As Erangi said, what we have currently in our search engines is merely a syntactic search which the search is based on a key word matching. But the concept of Semantic Web has extended this existing method of Syntactic search to a Semantic search. For that do be done, the entities or Semantic Meta Data of the existing web documents should be identified. Currently there is no such effective or optimum method to extract text from document repositories. Therefore the intention of XemanticA framework is to implement an efficient, optimum and an accurate methodology to do text extraction from documents and store the extracted text entities.
We do have several modules in our XemanticA framework namely the Text Convertor, Specific Extractor, Generic Extractor, Comparator and Semantic Server.

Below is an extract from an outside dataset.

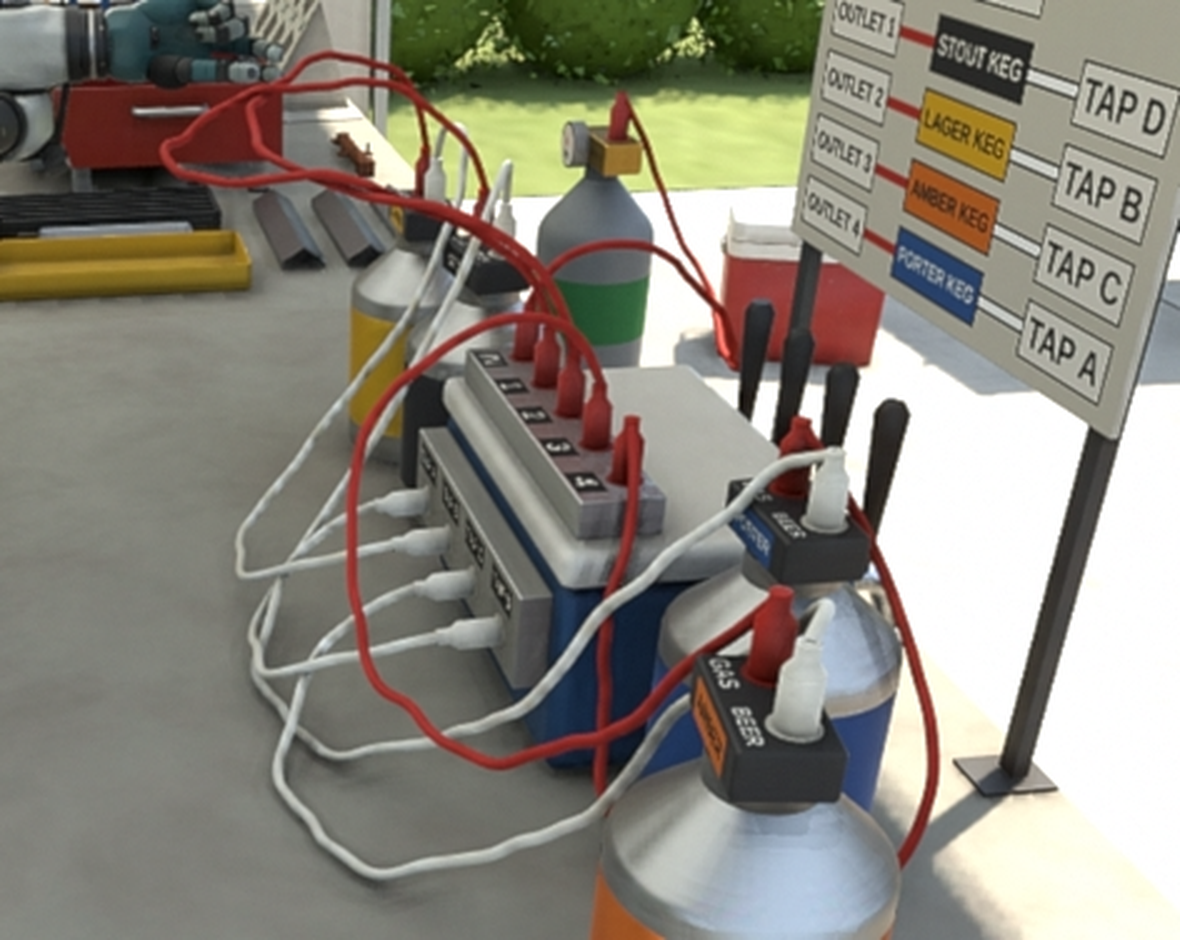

Sajith has mainly completed the Text Convertor component which converts a given text document into a normal text string. This module is capable of converting doc, xls, ppt, docx, pptx, xlsx and pdf documents into a text stream. Apache POI library is used to convert all formats of documents except pdf which is converted using PDF Box. Then the stop words and other repeating characters are removed from the text stream which is then sent to entity extraction.

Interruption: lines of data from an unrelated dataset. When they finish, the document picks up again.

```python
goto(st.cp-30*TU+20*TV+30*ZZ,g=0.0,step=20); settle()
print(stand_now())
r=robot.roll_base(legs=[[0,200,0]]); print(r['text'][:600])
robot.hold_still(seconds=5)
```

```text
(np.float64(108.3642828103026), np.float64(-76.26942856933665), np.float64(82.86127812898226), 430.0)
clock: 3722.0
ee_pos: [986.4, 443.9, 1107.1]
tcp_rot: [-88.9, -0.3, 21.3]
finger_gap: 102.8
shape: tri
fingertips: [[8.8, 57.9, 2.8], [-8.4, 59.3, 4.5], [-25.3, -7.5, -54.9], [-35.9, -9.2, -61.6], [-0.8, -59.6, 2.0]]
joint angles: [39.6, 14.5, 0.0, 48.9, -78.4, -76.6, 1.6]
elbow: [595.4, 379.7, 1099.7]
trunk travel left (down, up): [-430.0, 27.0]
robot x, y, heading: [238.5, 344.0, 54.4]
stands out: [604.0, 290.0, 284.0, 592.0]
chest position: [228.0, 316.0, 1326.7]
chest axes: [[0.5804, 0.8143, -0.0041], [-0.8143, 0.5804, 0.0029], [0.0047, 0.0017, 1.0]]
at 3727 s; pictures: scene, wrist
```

Specific Extractor is the heart of XemanticA and it is where we have to engage in a lot of research work to select a suitable algorithm for the implementation of automatic text extraction. LSA is being used here and still this is in research stage. More details about this component will be brought to you in future posts.
I started to work on the Generic Extractor where a given text document should be checked against Dbpedia, the online RDF data entity set and identify the document’s entities. Even though we thought that it is possible to check any kind of a document against Dbpedia, when I started actual implementation only I realized that the Dbpedia data set can be only checked against Wikipedia articles, but not against any other externally provided article. Then we started to get the functionality of an existing framework that uses Dbpedia data set through a Web Service API. Now the basic functionality of the Generic Extractor also is more or less complete.
Now we have to focus on the Semantic Server which should be capable of storing RDF data entities in the Sesame Server.